A rise in mortality across Britain has been linked to austerity
A rise in mortality across Britain has been linked to austerity

This week I will be leading a Westminster Hall debate on a sudden and shocking 11% rise in mortality rates during the first weeks of 2018. As I’ve written for Parliament’s The House magazine:

There are already too many areas in our country where healthy life expectancy is unacceptably low. The average baby girl born in Manchester between 2014 and 2016 will live to be 79, but only until age 54 will she be healthy. That’s nearly a third of her life spent grappling with health issues that will not affect the average woman born on Orkney until she is 71.

Regional and class inequalities in health are sadly nothing new, but a more distinct and recent change is taking place.

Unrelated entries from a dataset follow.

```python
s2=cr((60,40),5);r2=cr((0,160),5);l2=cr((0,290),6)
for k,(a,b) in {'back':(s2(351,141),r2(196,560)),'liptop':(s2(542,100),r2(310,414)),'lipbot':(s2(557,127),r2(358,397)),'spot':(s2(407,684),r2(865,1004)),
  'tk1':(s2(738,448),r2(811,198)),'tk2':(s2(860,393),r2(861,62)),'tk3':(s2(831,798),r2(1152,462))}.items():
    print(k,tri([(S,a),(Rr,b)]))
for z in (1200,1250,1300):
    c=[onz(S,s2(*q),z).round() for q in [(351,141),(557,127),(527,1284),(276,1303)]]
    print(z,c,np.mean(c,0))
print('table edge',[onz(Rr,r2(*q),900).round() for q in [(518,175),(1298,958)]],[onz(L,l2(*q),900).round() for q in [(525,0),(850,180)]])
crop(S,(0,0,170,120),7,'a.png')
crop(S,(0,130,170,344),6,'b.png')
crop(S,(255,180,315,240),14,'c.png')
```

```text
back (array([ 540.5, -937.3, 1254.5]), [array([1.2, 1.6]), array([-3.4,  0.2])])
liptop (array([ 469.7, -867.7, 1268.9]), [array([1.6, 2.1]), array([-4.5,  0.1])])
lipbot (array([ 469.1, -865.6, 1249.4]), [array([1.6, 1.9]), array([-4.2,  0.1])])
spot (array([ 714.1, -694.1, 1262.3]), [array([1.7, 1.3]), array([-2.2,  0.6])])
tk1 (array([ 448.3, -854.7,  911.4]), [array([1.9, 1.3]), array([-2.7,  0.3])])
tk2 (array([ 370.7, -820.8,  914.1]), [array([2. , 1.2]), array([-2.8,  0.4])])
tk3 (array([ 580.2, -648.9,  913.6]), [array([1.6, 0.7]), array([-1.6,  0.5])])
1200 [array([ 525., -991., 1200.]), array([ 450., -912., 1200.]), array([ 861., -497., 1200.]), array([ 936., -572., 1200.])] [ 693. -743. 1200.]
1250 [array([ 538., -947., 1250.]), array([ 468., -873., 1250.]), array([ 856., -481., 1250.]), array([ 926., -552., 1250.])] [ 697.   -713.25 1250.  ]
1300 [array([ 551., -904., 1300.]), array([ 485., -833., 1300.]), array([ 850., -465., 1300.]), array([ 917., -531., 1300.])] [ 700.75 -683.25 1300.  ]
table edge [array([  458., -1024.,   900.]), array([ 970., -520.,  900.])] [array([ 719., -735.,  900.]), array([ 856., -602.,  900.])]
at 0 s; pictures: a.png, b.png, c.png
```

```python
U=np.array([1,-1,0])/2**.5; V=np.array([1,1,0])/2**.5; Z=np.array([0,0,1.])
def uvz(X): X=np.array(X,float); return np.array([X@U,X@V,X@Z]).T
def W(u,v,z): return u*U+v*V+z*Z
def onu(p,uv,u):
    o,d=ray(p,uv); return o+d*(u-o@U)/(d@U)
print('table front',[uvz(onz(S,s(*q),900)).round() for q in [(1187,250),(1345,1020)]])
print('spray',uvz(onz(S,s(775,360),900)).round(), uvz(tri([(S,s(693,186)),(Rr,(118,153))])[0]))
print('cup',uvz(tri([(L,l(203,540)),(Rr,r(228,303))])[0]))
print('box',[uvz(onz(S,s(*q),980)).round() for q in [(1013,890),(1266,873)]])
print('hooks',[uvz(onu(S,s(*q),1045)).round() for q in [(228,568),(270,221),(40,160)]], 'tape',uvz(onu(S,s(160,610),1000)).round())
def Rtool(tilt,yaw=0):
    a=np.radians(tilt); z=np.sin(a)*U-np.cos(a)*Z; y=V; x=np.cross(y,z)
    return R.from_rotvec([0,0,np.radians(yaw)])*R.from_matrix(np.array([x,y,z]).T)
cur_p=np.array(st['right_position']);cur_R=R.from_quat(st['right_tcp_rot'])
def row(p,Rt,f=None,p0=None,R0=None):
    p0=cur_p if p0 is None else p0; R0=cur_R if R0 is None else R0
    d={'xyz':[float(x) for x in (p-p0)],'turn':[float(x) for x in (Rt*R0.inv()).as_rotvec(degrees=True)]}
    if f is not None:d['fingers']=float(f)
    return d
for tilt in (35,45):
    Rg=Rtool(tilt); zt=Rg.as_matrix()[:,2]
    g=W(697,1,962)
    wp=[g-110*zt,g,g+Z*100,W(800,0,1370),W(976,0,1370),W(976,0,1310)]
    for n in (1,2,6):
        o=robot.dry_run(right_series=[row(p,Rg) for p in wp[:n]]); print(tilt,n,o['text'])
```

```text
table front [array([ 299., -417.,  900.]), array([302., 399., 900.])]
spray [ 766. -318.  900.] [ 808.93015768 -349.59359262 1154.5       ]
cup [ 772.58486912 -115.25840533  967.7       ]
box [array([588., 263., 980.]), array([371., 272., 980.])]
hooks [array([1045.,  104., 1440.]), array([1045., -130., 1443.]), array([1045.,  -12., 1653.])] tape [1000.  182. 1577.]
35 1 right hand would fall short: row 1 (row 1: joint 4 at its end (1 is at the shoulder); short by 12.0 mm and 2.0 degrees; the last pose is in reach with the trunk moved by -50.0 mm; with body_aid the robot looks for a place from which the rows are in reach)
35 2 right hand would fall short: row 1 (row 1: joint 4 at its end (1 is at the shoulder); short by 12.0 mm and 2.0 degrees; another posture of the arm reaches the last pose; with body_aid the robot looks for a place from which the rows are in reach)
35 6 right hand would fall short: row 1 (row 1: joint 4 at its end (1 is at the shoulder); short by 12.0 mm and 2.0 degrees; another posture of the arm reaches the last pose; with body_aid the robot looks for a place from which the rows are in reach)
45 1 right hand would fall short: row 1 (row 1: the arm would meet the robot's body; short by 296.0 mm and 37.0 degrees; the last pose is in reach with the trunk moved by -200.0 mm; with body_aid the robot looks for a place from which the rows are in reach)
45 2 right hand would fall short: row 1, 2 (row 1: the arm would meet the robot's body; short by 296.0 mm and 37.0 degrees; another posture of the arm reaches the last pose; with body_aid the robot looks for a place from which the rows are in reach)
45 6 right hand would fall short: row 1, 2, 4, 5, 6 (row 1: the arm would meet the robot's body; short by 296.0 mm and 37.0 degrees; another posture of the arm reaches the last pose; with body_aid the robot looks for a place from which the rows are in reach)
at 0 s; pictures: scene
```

In my city of Sheffield, the healthy life expectancy for women – a troubling 57.5 – has dropped by four years since 2009-11, while healthy life expectancy across the country has held basically steady.

Health inequalities have always plagued Sheffield; in my maiden speech I talked about the difference in life chances and life expectancy between people growing up in the east and west of my constituency.  You can expect to live as much as ten years longer depending on where you’re born in Sheffield.

And our city has suffered much over the last decade, first from the financial crisis, when our economy shrunk by almost as much as Greece, largely overlooked in national coverage. Since then we have been subject to vast cuts to the council’s funding which have seen public services pared back to levels which would have been unrecognisable in 2008.

This is putting strain on services right across the spectrum as the safety net falls away. Our police deal with ever more non-crime cases, while crime rises and the amount they can do with their funding falls year on year.